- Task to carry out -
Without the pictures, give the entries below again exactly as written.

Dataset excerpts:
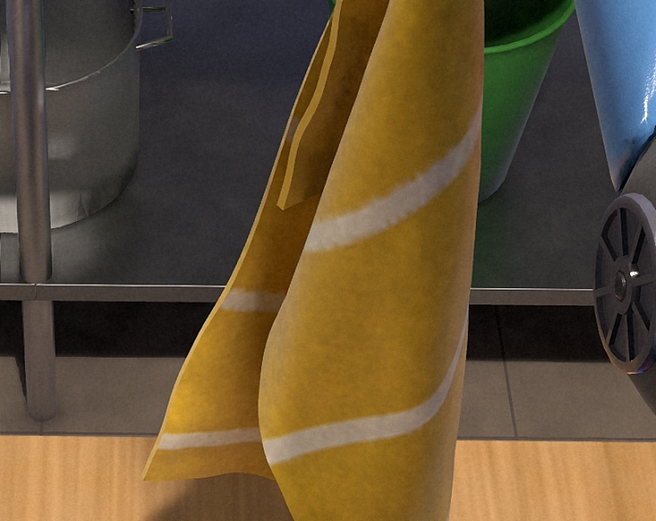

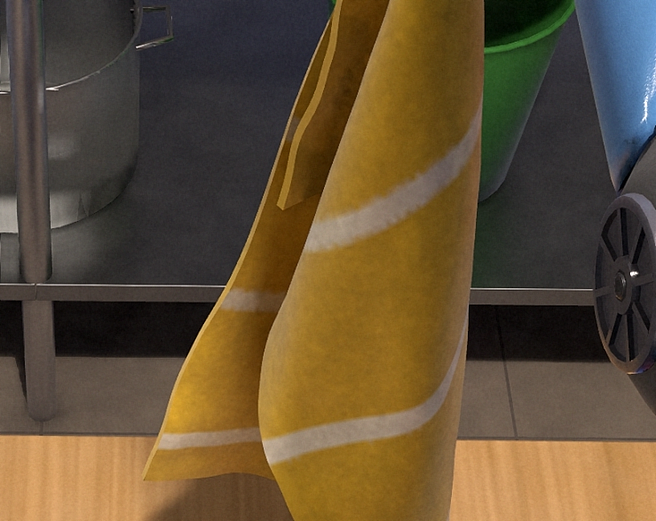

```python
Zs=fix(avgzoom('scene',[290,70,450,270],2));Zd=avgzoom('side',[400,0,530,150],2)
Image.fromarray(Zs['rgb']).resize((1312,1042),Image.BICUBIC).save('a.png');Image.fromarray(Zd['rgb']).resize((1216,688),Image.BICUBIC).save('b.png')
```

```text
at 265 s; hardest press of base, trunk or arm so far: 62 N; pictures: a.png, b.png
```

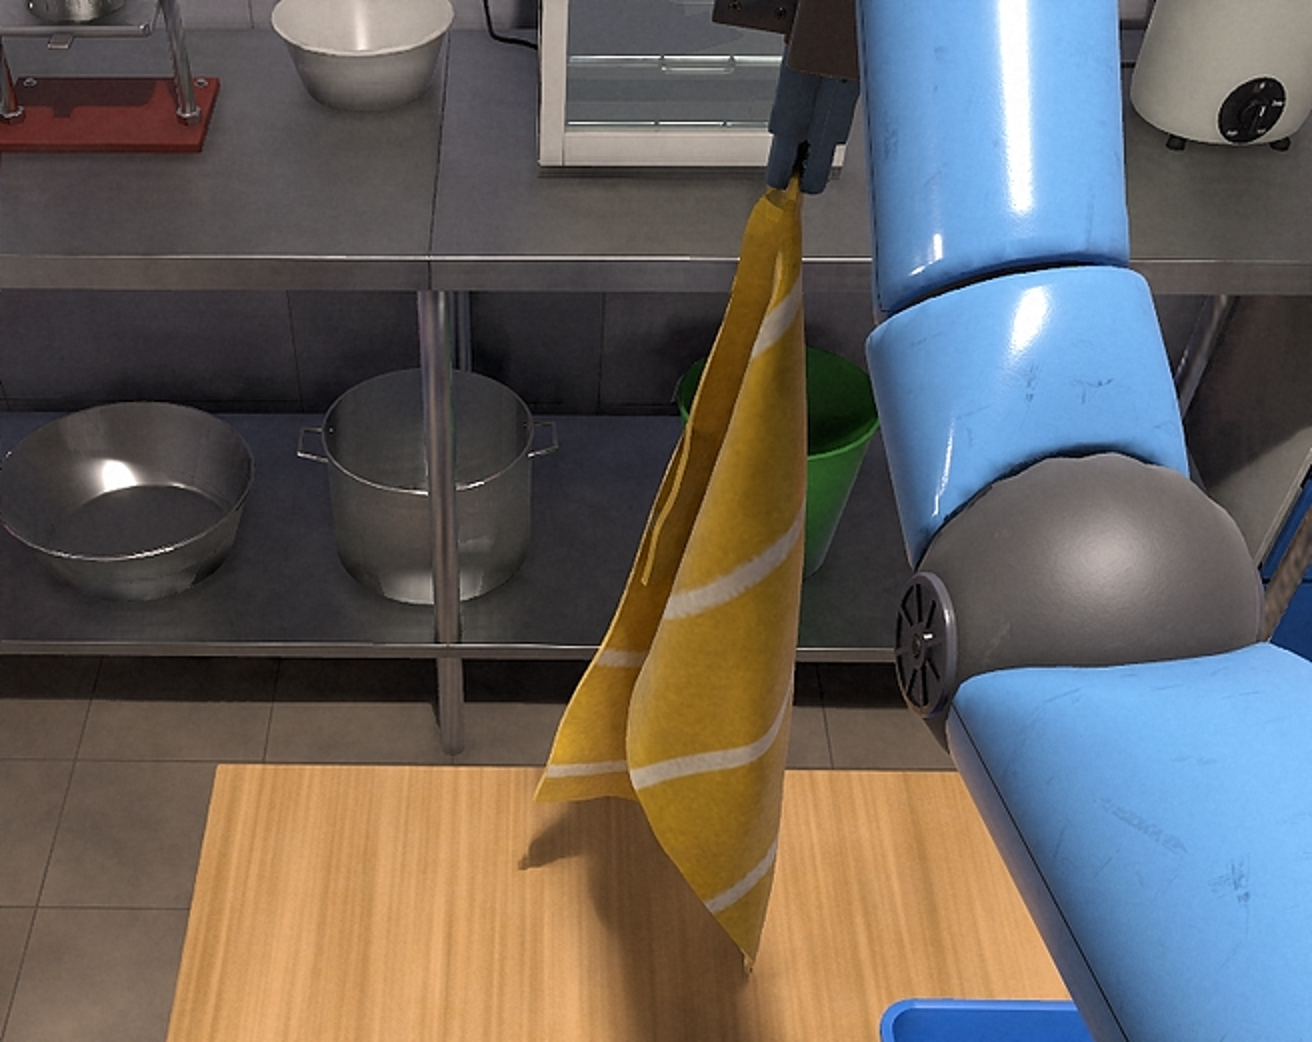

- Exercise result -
```python
Zs=fix(avgzoom('scene',[290,70,450,270],2));Zd=avgzoom('side',[400,0,530,150],2)
Image.fromarray(Zs['rgb']).resize((1312,1042),Image.BICUBIC).save('a.png');Image.fromarray(Zd['rgb']).resize((1216,688),Image.BICUBIC).save('b.png')
```

```text
at 265 s; hardest press of base, trunk or arm so far: 62 N; pictures: a.png, b.png
```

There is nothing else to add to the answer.